Одним движением руки Ален срывает с него галстук и выхватывает из кармана ножницы. Чик-чик!

— Можете сохранить на память! — И он протягивает куски искромсанного галстука хозяину.

Некоторые из подвергшихся нападению цепенеют, не решаются рта раскрыть. Другие негодуют. Но и эти в конце концов, как правило, сматывают удочки.

— Бармен, еще стаканчик.

Он выпил его залпом, вытер губы, заплатил и снова пересек завесу дождя, чтобы укрыться в машине.

Войдя в квартиру, Ален зажег все лампы. Чем бы сейчас заняться? Без Мур-мур дома было непривычно.

Теперь он мог бы сидеть у Питера, на авеню Сюффрен, в новом ресторане, где они договаривались сегодня поужинать. Он и еще человек десять знакомых. Может, позвонить им, извиниться?

Он пожал плечами и направился в угол, где стоял бар. Когда-то в этой комнате работал знаменитый художник-портретист, имя которого теперь всеми забыто. Этак в году 1910-м.

— Твое здоровье, старушка!

Он протянул стакан в пустоту, к воображаемой Мур-мур. Потом внимательно посмотрел на телефон.

Позвонить? Кажется, ему надо кому-то позвонить. Кому — он забыл. Ален с утра ничего не ел. А, ерунда, он не голоден.

Будь у него близкий друг…

У Алена были приятели. Да, приятелей было сколько угодно: сотрудники по редакции, актеры, режиссеры, певцы, не считая барменов и метрдотелей.

— Послушай, крольчишка!

Крольчишка… Так он называл всех. И Адриену тоже. С первого же дня их знакомства. Кстати, начал не он. На его вкус, она была слишком холодной, слишком пресной. Но тут он ошибся. Пресной она не была. Он убедился в этом в первые же месяцы.

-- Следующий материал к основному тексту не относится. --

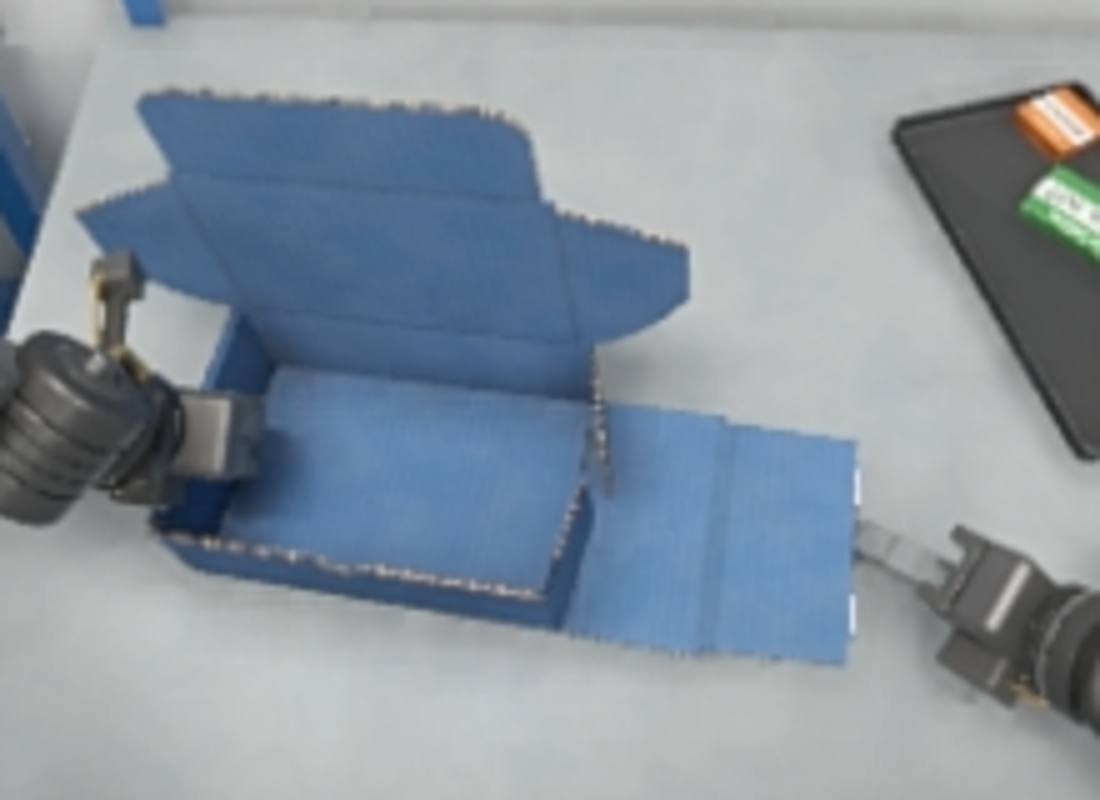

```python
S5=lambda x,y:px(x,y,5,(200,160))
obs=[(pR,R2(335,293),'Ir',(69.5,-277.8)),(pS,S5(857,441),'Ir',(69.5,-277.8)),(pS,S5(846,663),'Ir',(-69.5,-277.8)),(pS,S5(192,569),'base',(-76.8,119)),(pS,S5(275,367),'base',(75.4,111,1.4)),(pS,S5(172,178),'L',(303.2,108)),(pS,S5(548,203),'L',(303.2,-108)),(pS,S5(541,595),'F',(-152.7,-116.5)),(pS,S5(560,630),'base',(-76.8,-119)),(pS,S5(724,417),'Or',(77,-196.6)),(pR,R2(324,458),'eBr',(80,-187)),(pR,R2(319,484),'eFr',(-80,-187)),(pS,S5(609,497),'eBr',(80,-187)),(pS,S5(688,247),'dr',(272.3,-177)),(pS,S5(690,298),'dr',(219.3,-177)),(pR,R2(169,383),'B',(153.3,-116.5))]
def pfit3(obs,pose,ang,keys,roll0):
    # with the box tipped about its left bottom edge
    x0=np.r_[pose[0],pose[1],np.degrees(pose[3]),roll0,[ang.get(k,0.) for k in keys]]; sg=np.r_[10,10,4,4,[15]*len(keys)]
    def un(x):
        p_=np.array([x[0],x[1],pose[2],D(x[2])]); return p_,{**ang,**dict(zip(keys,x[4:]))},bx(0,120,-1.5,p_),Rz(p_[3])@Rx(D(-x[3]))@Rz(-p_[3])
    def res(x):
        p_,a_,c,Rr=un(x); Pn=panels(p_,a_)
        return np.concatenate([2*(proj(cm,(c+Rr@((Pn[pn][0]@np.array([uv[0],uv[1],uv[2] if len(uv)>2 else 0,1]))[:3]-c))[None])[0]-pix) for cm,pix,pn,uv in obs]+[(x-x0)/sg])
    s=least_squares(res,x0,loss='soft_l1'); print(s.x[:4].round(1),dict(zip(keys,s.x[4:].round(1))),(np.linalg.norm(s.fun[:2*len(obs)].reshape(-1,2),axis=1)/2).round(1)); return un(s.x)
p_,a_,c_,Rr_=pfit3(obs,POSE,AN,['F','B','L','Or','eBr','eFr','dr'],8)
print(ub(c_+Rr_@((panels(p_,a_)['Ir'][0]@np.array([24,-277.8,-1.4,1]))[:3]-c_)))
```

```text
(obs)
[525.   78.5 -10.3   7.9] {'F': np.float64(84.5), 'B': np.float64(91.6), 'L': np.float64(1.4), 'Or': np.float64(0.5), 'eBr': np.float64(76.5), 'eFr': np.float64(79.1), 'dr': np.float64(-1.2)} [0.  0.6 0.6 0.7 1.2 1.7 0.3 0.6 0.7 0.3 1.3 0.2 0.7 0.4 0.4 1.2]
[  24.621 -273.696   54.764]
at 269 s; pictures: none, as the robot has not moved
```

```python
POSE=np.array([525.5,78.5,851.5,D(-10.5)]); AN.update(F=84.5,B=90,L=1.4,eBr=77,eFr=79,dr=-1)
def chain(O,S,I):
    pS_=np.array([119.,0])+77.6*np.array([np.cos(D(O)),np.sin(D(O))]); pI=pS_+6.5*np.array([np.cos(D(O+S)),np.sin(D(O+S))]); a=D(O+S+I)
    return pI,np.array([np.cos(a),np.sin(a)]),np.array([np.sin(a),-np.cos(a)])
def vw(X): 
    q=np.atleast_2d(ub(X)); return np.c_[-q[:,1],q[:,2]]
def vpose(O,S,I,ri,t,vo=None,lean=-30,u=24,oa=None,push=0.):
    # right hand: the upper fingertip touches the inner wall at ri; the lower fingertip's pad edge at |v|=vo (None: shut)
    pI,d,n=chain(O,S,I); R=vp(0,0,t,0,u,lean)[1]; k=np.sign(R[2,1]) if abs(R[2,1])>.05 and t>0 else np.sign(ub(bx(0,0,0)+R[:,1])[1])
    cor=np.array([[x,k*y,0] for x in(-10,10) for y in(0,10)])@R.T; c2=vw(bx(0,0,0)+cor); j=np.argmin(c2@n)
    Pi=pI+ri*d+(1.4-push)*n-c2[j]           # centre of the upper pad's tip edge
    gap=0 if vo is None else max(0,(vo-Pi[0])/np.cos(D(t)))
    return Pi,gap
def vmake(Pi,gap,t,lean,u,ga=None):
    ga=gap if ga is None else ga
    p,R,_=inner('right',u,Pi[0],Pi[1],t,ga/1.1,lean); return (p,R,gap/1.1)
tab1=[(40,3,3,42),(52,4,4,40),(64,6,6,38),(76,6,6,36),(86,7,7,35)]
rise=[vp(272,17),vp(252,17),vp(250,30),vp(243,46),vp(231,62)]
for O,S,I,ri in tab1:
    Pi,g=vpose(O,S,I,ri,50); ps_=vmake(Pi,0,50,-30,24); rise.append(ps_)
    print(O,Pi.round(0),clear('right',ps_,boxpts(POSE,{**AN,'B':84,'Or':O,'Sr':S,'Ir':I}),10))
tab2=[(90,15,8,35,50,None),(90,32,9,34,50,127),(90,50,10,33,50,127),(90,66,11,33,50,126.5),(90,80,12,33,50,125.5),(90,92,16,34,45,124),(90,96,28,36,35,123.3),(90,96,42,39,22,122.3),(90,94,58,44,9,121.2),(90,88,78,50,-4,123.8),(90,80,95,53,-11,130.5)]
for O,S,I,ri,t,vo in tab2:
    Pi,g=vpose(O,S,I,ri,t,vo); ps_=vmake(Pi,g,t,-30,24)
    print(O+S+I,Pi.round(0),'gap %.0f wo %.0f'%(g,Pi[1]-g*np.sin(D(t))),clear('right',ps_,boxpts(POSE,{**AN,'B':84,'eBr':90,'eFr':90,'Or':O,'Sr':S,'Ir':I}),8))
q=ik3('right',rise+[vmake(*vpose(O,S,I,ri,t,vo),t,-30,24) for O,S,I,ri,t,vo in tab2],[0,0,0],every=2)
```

Интересно, а что думал о ней этот идиот, ее муж? Ален не любил Бланше. Он презирал людей такого типа-уверенных в себе, исполненных чувства собственного достоинства, надутых и без малейшего проблеска фантазии.

А если ему позвонить? Так, только чтобы узнать, как он всё это воспринял.

Взгляд его упал на комод, и он вспомнил, что нужно отнести Мур-мур белье и туалетные принадлежности. Он прошел в коридор, отворил степной шкаф, выбрал чемодан подходящего размера.

Что может понадобиться женщине в тюремной камере? Ящик был набит тонким бельем, и он удивился, что его так много. Ален отобрал нейлоновые рубашки, штанишки, три пижамы, потом открыл несессер из крокодиловой кожи, посмотрел, есть ли там мыло и зубная щетка.